Au Sénégal, les échecs de l’équipe nationale aux différentes campagnes de coupes d’Afrique se suivent et se ressemblent avec, à la clef, un tissu d’accusations qui visent l’entraîneur et son coaching, un arbitrage partisan, le comportement des joueurs dans et hors du terrain et parfois le manque de science des marabouts sollicités. Après ces échecs, on organise des débats sans conclusion ni lendemain.
Après plus de quarante ans de même discours, n’est-il pas temps de regarder du côté du seul acteur qui n’a jamais été cité et remplacé après ces campagnes désastreuses ? Je veux parler des dirigeants, mais également des supporters et en particulier au niveau des clubs qui sont l’émanation de la fédération. Depuis les indépendances, des entraîneurs ont été changés et des joueurs critiqués, sans qu’il y ait une amélioration. N’est-il pas temps de changer de type de dirigeants pour voir ce que cela va donner ?
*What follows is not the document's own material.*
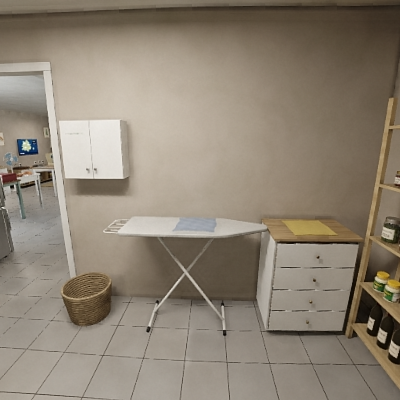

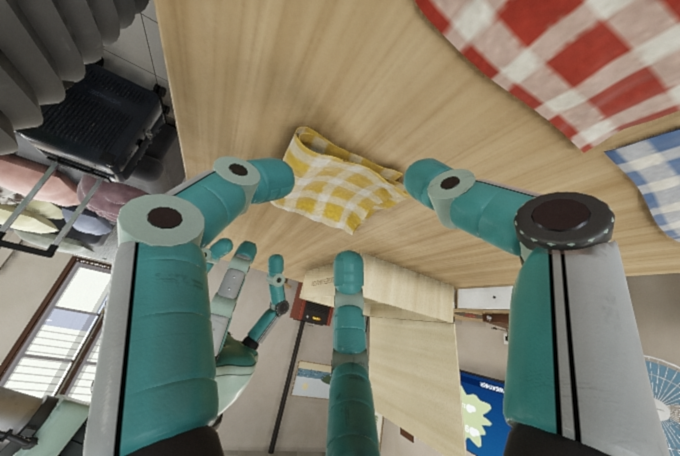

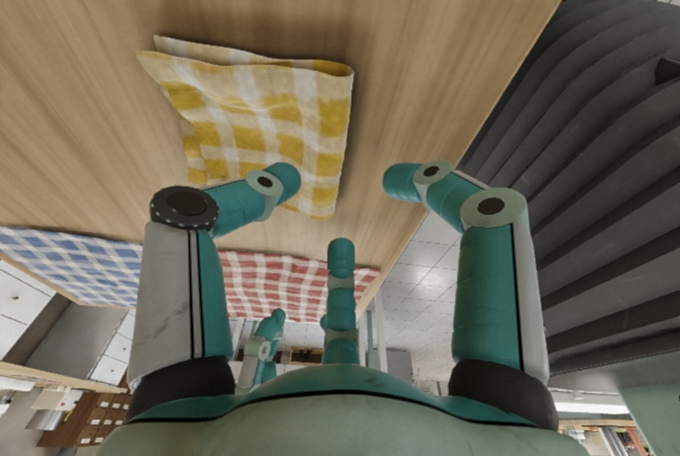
Il est utopique de penser que l’équipe nationale de football gagnera un trophée avant les clubs ou les équipes de petites catégories ; il est important de remarquer que sur tous les continents, les nations qui dominent en équipes nationales sont celles qui dominent d’abord au niveau des clubs ou en petite catégorie ; l’Afrique ne fait pas exception à cette règle.
Les propos développés dans cette contribution sont ceux d’un profane, simple supporter qui n’arrive plus à continuer de souffrir la présente situation qui n’a que trop durer.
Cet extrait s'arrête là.